Today’s editors have access to a remarkable amount of information from many different sources. An important part of an editor’s job is to know where to look most efficiently for information relevant to the entries they are editing.

These are the main sources of information available to editors:

  • the OED‘s own library, card files, and word databases
  • libraries and archives (especially the large copyright libraries)
  • external online databases and web sites (some subscriber-only)
  • academic consultants

Resources at the OED

The OED department at Oxford University Press has its own specialist library, which editors use when researching the history and definition of a word.

The OED has collected information on the history of words for the last 150 years. The index cards or ‘slips’ on which this information is collected are stored in the dictionary department in Oxford (and in the nearby archives of the University Press) and are available to editors working on their ranges of words.

In recent years most of the information collected by the OED through its reading programmes has been collected and stored electronically.

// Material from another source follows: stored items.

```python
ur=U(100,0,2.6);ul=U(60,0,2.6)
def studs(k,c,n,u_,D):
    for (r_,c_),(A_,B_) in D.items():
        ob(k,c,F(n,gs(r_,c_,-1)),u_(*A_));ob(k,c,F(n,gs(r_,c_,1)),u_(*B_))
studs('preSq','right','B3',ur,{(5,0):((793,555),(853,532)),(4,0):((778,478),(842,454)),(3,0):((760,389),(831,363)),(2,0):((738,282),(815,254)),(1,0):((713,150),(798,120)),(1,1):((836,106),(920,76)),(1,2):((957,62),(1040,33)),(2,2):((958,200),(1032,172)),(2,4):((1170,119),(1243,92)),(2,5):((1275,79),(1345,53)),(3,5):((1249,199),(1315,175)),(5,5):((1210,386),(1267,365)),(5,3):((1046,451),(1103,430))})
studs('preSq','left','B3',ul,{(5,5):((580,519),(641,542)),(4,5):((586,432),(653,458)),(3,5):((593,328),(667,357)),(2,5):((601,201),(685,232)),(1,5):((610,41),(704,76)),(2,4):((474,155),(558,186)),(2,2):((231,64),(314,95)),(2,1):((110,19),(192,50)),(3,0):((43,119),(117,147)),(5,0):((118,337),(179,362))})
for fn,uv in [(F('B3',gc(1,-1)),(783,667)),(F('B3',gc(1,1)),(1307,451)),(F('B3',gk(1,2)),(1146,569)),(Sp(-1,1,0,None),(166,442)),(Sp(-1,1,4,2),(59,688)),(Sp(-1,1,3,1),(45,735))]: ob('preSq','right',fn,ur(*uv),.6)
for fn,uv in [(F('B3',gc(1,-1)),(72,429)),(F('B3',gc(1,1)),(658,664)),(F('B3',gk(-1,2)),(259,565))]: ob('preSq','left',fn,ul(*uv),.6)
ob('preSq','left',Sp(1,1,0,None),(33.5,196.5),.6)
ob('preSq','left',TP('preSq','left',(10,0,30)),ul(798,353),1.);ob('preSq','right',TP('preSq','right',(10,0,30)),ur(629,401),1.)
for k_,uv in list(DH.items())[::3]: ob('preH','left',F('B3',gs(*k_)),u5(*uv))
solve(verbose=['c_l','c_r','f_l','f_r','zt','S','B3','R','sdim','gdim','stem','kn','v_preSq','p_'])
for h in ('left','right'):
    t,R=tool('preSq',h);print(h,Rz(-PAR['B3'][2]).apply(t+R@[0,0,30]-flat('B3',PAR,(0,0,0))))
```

The most important collection (‘Incoming’) is available to editors on their pc, who search it regularly for additional details.

This database contains over three million quotations (almost 100 million words) from the main UK and North American Reading Programmes maintained by the OED. The advantage of this database over the traditional method of writing out a quotation on a slip of paper and filing it alphabetically is that any word from a quotation can be matched by a search, not just the ‘catchword’ that caught the original reader’s attention.

This allows the reading programmes to concentrate on highlighting new or unusual words and meanings, since the quotations for these words will also contain a number of common words, which are just as easy to find by electronic searching.

Searches on this database can also be restricted to a particular date range, subject, or location, which can be useful when trying to trace an example of a common word with a specific meaning in.

Researching in libraries

OED editors often need to access the resources of a larger library. In such cases the editor sends a message to a researcher working for the OED at the Bodleian Library in Oxford, the British Library in London, the Library of Congress in Washington, or any of several other libraries.

The main tasks of a researcher working in these libraries are as follows:

  • to find extra information needed for the definition of a word.
  • to search for the earliest evidence of a word in use, so that the editor can determine as closely as possible when a word entered the language. In some cases, such as scientific terminology, it is often possible to determine exactly when a word was coined, by tracing references in the scientific literature.
  • to search for recent evidence of a word, so that the editor can determine whether or not a word has dropped out of use.
  • to check in an original text a word that has appeared in a later edition, an abstract, etc.
  • to ascertain whether a word is registered as a trade mark, so that the dictionary can record this fact in the definition, if necessary.

Over the last few years there has been an explosion in the number of resources available to lexicographers on the Internet. Of particular interest to OED lexicographers are large full-text historical databases such as Early English Books Online (EEBO) and Eighteenth Century Collections Online (ECCO). The British Library has made available significant runs of British regional newspapers. PROQUEST makes available a large number of newspaper sources from the United States of America, which can be supplemented at a regional level by the Newspaperarchive.

Most of these sources are available by subscription only. The emergence of Google Books, however, means that a mass of historical and contemporary material can be searched easily and, from the OED‘s point of view, extremely usefully.

For the editor, the issue is how to search most efficiently through such a mass of data.

Further advice

Once an entry has reached the stage at which it is almost publishable, it can be sent by the OED to any of hundreds of specialist consultants who advise of the final versions of entries from their areas of expertise. So words from astronomy, mineralogy, sports, heraldry, dance, etc. make one final tour before they return to be passed for publication online.

The OED‘s specialist consultants number over 400. Responding to enquiries from OED editors constitutes only a small part of their life, but they help to ensure the accuracy and completeness of entries that have made their way through the editorial process.